Coins in a line I
There are n coins in a line. Two players take turns to take one or two coins from right side until there are no more coins left. The player who take the last coin wins.
思路:
做完三个题之后,个人倾向定义转移公式为 还剩i个硬币, 当前拿硬币的人最终是否获胜
dp[i] = true If dp[i-1] == false or dp[i-2] == false
如何理解这个公式在这里有点巧妙,当计算dp[i]的时候,你假设这次你会拿1个coin 或者你这次拿2个coins, 对手面对i-1或者i-2个硬币,只要任意一种情况dp是false最终他赢不了,你肯定就会根据那种情况去拿,最后你必胜。

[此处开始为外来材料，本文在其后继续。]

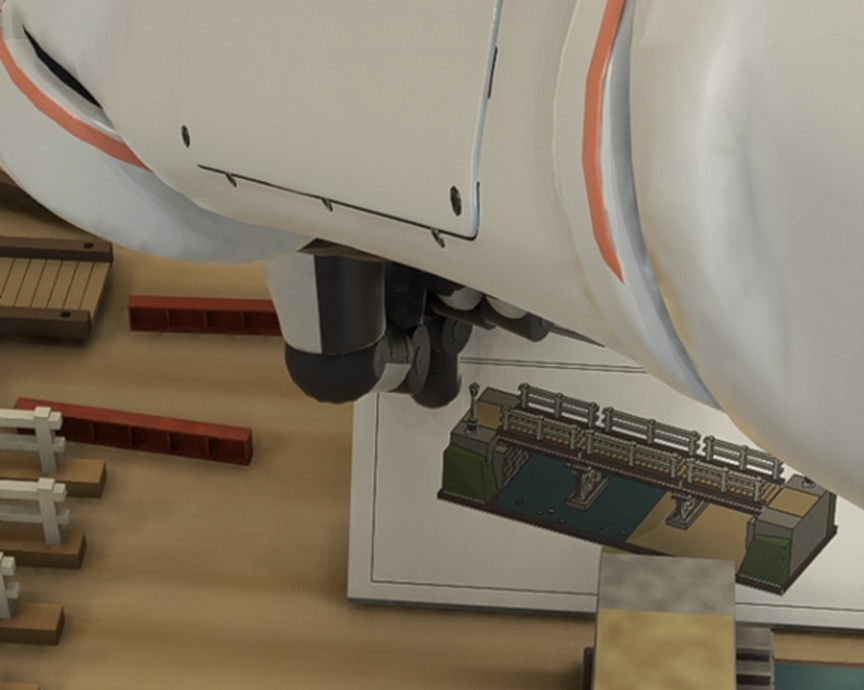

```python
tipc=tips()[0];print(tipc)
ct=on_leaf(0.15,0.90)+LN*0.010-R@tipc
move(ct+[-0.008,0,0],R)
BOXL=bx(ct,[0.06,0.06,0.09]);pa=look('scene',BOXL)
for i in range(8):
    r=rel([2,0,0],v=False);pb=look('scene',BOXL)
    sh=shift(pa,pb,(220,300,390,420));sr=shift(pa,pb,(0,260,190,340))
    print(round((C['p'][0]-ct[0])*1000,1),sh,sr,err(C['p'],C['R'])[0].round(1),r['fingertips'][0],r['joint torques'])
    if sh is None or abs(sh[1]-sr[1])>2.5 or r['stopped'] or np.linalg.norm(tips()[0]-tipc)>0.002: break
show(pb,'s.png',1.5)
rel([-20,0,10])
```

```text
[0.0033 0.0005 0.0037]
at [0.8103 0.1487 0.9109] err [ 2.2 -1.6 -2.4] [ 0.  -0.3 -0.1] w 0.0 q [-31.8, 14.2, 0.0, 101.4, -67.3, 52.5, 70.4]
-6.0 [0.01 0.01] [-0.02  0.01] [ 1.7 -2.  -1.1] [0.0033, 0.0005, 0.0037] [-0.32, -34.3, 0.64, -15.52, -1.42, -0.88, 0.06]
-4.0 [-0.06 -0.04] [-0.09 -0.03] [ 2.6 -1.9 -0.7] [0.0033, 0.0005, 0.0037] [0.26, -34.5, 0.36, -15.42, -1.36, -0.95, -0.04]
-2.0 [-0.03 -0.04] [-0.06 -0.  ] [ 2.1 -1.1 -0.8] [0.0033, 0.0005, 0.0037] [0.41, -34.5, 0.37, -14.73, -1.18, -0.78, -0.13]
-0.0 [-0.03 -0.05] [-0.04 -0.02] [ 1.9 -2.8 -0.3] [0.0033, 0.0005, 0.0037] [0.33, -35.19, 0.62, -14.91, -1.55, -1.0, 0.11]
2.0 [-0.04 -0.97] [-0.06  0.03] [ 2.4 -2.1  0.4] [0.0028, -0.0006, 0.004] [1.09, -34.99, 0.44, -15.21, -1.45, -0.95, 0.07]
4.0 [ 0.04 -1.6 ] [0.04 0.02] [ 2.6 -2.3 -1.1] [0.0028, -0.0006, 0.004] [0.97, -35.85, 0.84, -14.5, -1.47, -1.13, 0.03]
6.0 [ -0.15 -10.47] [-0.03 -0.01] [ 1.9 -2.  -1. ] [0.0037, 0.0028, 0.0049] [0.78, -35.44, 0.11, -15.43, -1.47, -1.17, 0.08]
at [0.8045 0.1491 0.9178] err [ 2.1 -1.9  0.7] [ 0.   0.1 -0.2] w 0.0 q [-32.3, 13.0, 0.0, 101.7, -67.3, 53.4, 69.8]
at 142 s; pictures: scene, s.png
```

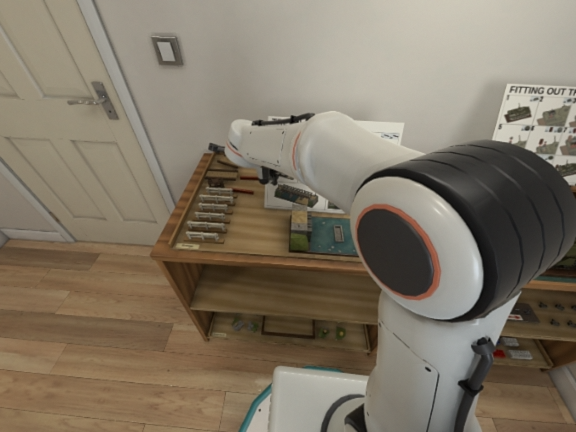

public boolean firstWillWin(int n) {
// write your code here
if (n == 0)
return false;
if (n <= 2)
return true;
boolean[] dp = new boolean[n+1];
dp[0] = false;
dp[1] = true;
dp[2] = true;
for (int i = 3; i <= n; i++) {
if (dp[i-1] == false || dp[i-2] == false)
dp[i] = true;
}
return dp[n];
}
Coins in a line II
There are n coins with different value in a line. Two players take turns to take one or two coins from left side until there are no more coins left. The player who take the coins with the most value wins.
Could you please decide the first player will win or lose?
思路:
注意题目要求从左向右拿,我们定义dp[i]是还剩i个硬币,当前取硬币的人最后最多取多少硬币
dp[i] = Max{sum[i] - dp[i-1], sum[i] - dp[i-2]}
可以理解为在还剩i个硬币的时候,所有硬币和为sum[i],如果当前去硬币的人取一个,那对手面对i-1个硬币最后取到最大值是dp[i-1],同理当前去硬币的人取2个,对手面对i-2个硬币最后取到最大值是dp[i-2],当然现在取的人想要对手取到的最少, 所以就要取sum[i] -这两种情况的最小值。
在实现的过程中,因为从左向右取,所以计算还剩的sum时需要从数组的最后开始取,dp初始值也是要算最后的。
所以我更倾向于solution2,先把数组倒过来然后从左向右取。
Solution 1:
public boolean firstWillWin(int[] values) {
// write your code here
int n = values.length;
int[] sum = new int[n+1];
// sum of rest coins value ** pick from left eg. sum[1] = values[n-1]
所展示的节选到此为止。